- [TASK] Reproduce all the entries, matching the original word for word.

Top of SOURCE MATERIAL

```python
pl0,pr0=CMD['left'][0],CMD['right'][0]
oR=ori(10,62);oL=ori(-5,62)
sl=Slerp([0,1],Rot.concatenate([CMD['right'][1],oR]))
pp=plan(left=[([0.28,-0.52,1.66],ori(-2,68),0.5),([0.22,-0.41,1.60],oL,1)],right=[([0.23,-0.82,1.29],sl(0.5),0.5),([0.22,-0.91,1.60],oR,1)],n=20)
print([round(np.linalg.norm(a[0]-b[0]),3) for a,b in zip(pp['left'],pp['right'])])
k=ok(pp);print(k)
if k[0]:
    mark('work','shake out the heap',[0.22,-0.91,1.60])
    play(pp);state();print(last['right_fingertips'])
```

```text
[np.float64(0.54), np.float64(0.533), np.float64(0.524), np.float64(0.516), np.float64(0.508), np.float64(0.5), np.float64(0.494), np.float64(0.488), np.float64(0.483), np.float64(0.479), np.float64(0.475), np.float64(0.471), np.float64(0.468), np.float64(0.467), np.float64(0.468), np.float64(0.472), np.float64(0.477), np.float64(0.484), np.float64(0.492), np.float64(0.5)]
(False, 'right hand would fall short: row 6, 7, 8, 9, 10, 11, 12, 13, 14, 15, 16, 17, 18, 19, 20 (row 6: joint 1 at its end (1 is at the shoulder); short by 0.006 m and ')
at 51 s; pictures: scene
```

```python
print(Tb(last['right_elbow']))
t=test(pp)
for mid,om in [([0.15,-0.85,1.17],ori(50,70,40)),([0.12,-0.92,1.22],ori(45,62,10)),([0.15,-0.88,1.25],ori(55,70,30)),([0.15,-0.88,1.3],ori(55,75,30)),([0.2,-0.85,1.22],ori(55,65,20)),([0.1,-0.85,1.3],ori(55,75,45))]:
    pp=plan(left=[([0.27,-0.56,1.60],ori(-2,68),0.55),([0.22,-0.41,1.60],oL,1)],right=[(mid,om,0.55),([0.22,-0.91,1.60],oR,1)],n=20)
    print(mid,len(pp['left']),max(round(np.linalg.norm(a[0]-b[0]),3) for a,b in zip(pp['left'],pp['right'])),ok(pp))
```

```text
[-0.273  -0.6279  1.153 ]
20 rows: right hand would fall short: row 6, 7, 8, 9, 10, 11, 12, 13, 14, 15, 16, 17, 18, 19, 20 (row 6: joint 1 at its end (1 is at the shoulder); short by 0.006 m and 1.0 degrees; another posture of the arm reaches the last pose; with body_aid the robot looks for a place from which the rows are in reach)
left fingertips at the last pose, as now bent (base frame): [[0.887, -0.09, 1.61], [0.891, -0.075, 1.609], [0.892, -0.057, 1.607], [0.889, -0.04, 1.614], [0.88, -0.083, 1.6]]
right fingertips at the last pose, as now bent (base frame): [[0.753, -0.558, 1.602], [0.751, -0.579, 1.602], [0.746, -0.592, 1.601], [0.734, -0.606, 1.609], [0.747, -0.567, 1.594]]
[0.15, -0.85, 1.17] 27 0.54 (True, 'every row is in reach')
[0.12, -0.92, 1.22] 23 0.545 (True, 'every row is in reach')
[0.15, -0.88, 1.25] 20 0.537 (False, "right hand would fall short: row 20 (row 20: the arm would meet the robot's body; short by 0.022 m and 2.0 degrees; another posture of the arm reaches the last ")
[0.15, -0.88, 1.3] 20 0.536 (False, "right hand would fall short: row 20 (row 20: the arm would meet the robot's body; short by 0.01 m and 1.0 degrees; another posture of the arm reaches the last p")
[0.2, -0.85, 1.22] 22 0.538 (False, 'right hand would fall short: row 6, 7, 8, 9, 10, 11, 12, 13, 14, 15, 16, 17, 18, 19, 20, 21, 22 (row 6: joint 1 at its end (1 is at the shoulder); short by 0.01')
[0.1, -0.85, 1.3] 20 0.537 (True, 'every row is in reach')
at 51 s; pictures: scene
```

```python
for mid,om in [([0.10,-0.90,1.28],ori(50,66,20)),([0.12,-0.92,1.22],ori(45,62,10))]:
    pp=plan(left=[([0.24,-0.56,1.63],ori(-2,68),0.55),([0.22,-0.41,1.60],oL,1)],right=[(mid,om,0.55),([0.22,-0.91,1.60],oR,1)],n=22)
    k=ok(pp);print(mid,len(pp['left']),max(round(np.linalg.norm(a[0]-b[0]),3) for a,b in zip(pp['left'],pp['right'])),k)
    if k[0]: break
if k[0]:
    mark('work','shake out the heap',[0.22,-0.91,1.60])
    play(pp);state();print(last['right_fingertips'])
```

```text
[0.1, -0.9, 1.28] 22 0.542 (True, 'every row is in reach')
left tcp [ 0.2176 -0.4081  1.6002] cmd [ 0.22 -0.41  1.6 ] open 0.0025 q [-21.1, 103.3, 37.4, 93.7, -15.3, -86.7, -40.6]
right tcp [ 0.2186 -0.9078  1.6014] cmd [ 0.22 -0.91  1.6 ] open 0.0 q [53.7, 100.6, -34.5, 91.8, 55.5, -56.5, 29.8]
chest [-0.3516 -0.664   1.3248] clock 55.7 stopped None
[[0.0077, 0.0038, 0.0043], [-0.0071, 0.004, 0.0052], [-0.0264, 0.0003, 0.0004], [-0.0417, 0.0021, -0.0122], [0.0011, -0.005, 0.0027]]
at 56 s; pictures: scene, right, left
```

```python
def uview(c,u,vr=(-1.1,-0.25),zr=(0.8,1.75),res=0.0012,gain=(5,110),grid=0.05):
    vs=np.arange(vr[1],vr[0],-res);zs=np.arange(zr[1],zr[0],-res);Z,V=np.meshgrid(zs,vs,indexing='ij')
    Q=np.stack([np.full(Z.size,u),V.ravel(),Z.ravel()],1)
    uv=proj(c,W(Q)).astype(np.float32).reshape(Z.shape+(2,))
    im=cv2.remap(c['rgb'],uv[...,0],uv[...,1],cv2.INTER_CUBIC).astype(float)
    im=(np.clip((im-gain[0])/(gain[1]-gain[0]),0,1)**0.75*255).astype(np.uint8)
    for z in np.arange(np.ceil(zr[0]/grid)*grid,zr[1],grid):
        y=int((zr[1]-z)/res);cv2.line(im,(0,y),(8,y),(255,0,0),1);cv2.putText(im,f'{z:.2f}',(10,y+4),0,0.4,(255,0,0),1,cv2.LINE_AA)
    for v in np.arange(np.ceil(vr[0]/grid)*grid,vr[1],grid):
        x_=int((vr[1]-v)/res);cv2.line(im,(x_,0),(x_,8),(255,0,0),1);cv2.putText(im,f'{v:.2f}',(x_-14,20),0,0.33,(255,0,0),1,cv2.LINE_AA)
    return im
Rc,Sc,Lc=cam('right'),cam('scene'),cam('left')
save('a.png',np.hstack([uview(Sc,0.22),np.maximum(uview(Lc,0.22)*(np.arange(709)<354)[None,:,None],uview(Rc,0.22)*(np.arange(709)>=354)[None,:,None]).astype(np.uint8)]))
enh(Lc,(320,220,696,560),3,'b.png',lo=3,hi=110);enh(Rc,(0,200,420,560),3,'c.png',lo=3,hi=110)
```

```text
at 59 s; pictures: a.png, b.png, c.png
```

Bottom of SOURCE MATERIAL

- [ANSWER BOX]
```python
pl0,pr0=CMD['left'][0],CMD['right'][0]
oR=ori(10,62);oL=ori(-5,62)
sl=Slerp([0,1],Rot.concatenate([CMD['right'][1],oR]))
pp=plan(left=[([0.28,-0.52,1.66],ori(-2,68),0.5),([0.22,-0.41,1.60],oL,1)],right=[([0.23,-0.82,1.29],sl(0.5),0.5),([0.22,-0.91,1.60],oR,1)],n=20)
print([round(np.linalg.norm(a[0]-b[0]),3) for a,b in zip(pp['left'],pp['right'])])
k=ok(pp);print(k)
if k[0]:
    mark('work','shake out the heap',[0.22,-0.91,1.60])
    play(pp);state();print(last['right_fingertips'])
```

```text
[np.float64(0.54), np.float64(0.533), np.float64(0.524), np.float64(0.516), np.float64(0.508), np.float64(0.5), np.float64(0.494), np.float64(0.488), np.float64(0.483), np.float64(0.479), np.float64(0.475), np.float64(0.471), np.float64(0.468), np.float64(0.467), np.float64(0.468), np.float64(0.472), np.float64(0.477), np.float64(0.484), np.float64(0.492), np.float64(0.5)]
(False, 'right hand would fall short: row 6, 7, 8, 9, 10, 11, 12, 13, 14, 15, 16, 17, 18, 19, 20 (row 6: joint 1 at its end (1 is at the shoulder); short by 0.006 m and ')
at 51 s; pictures: scene
```

```python
print(Tb(last['right_elbow']))
t=test(pp)
for mid,om in [([0.15,-0.85,1.17],ori(50,70,40)),([0.12,-0.92,1.22],ori(45,62,10)),([0.15,-0.88,1.25],ori(55,70,30)),([0.15,-0.88,1.3],ori(55,75,30)),([0.2,-0.85,1.22],ori(55,65,20)),([0.1,-0.85,1.3],ori(55,75,45))]:
    pp=plan(left=[([0.27,-0.56,1.60],ori(-2,68),0.55),([0.22,-0.41,1.60],oL,1)],right=[(mid,om,0.55),([0.22,-0.91,1.60],oR,1)],n=20)
    print(mid,len(pp['left']),max(round(np.linalg.norm(a[0]-b[0]),3) for a,b in zip(pp['left'],pp['right'])),ok(pp))
```

```text
[-0.273  -0.6279  1.153 ]
20 rows: right hand would fall short: row 6, 7, 8, 9, 10, 11, 12, 13, 14, 15, 16, 17, 18, 19, 20 (row 6: joint 1 at its end (1 is at the shoulder); short by 0.006 m and 1.0 degrees; another posture of the arm reaches the last pose; with body_aid the robot looks for a place from which the rows are in reach)
left fingertips at the last pose, as now bent (base frame): [[0.887, -0.09, 1.61], [0.891, -0.075, 1.609], [0.892, -0.057, 1.607], [0.889, -0.04, 1.614], [0.88, -0.083, 1.6]]
right fingertips at the last pose, as now bent (base frame): [[0.753, -0.558, 1.602], [0.751, -0.579, 1.602], [0.746, -0.592, 1.601], [0.734, -0.606, 1.609], [0.747, -0.567, 1.594]]
[0.15, -0.85, 1.17] 27 0.54 (True, 'every row is in reach')
[0.12, -0.92, 1.22] 23 0.545 (True, 'every row is in reach')
[0.15, -0.88, 1.25] 20 0.537 (False, "right hand would fall short: row 20 (row 20: the arm would meet the robot's body; short by 0.022 m and 2.0 degrees; another posture of the arm reaches the last ")
[0.15, -0.88, 1.3] 20 0.536 (False, "right hand would fall short: row 20 (row 20: the arm would meet the robot's body; short by 0.01 m and 1.0 degrees; another posture of the arm reaches the last p")
[0.2, -0.85, 1.22] 22 0.538 (False, 'right hand would fall short: row 6, 7, 8, 9, 10, 11, 12, 13, 14, 15, 16, 17, 18, 19, 20, 21, 22 (row 6: joint 1 at its end (1 is at the shoulder); short by 0.01')
[0.1, -0.85, 1.3] 20 0.537 (True, 'every row is in reach')
at 51 s; pictures: scene
```

```python
for mid,om in [([0.10,-0.90,1.28],ori(50,66,20)),([0.12,-0.92,1.22],ori(45,62,10))]:
    pp=plan(left=[([0.24,-0.56,1.63],ori(-2,68),0.55),([0.22,-0.41,1.60],oL,1)],right=[(mid,om,0.55),([0.22,-0.91,1.60],oR,1)],n=22)
    k=ok(pp);print(mid,len(pp['left']),max(round(np.linalg.norm(a[0]-b[0]),3) for a,b in zip(pp['left'],pp['right'])),k)
    if k[0]: break
if k[0]:
    mark('work','shake out the heap',[0.22,-0.91,1.60])
    play(pp);state();print(last['right_fingertips'])
```

```text
[0.1, -0.9, 1.28] 22 0.542 (True, 'every row is in reach')
left tcp [ 0.2176 -0.4081  1.6002] cmd [ 0.22 -0.41  1.6 ] open 0.0025 q [-21.1, 103.3, 37.4, 93.7, -15.3, -86.7, -40.6]
right tcp [ 0.2186 -0.9078  1.6014] cmd [ 0.22 -0.91  1.6 ] open 0.0 q [53.7, 100.6, -34.5, 91.8, 55.5, -56.5, 29.8]
chest [-0.3516 -0.664   1.3248] clock 55.7 stopped None
[[0.0077, 0.0038, 0.0043], [-0.0071, 0.004, 0.0052], [-0.0264, 0.0003, 0.0004], [-0.0417, 0.0021, -0.0122], [0.0011, -0.005, 0.0027]]
at 56 s; pictures: scene, right, left
```

```python
def uview(c,u,vr=(-1.1,-0.25),zr=(0.8,1.75),res=0.0012,gain=(5,110),grid=0.05):
    vs=np.arange(vr[1],vr[0],-res);zs=np.arange(zr[1],zr[0],-res);Z,V=np.meshgrid(zs,vs,indexing='ij')
    Q=np.stack([np.full(Z.size,u),V.ravel(),Z.ravel()],1)
    uv=proj(c,W(Q)).astype(np.float32).reshape(Z.shape+(2,))
    im=cv2.remap(c['rgb'],uv[...,0],uv[...,1],cv2.INTER_CUBIC).astype(float)
    im=(np.clip((im-gain[0])/(gain[1]-gain[0]),0,1)**0.75*255).astype(np.uint8)
    for z in np.arange(np.ceil(zr[0]/grid)*grid,zr[1],grid):
        y=int((zr[1]-z)/res);cv2.line(im,(0,y),(8,y),(255,0,0),1);cv2.putText(im,f'{z:.2f}',(10,y+4),0,0.4,(255,0,0),1,cv2.LINE_AA)
    for v in np.arange(np.ceil(vr[0]/grid)*grid,vr[1],grid):
        x_=int((vr[1]-v)/res);cv2.line(im,(x_,0),(x_,8),(255,0,0),1);cv2.putText(im,f'{v:.2f}',(x_-14,20),0,0.33,(255,0,0),1,cv2.LINE_AA)
    return im
Rc,Sc,Lc=cam('right'),cam('scene'),cam('left')
save('a.png',np.hstack([uview(Sc,0.22),np.maximum(uview(Lc,0.22)*(np.arange(709)<354)[None,:,None],uview(Rc,0.22)*(np.arange(709)>=354)[None,:,None]).astype(np.uint8)]))
enh(Lc,(320,220,696,560),3,'b.png',lo=3,hi=110);enh(Rc,(0,200,420,560),3,'c.png',lo=3,hi=110)
```

```text
at 59 s; pictures: a.png, b.png, c.png
```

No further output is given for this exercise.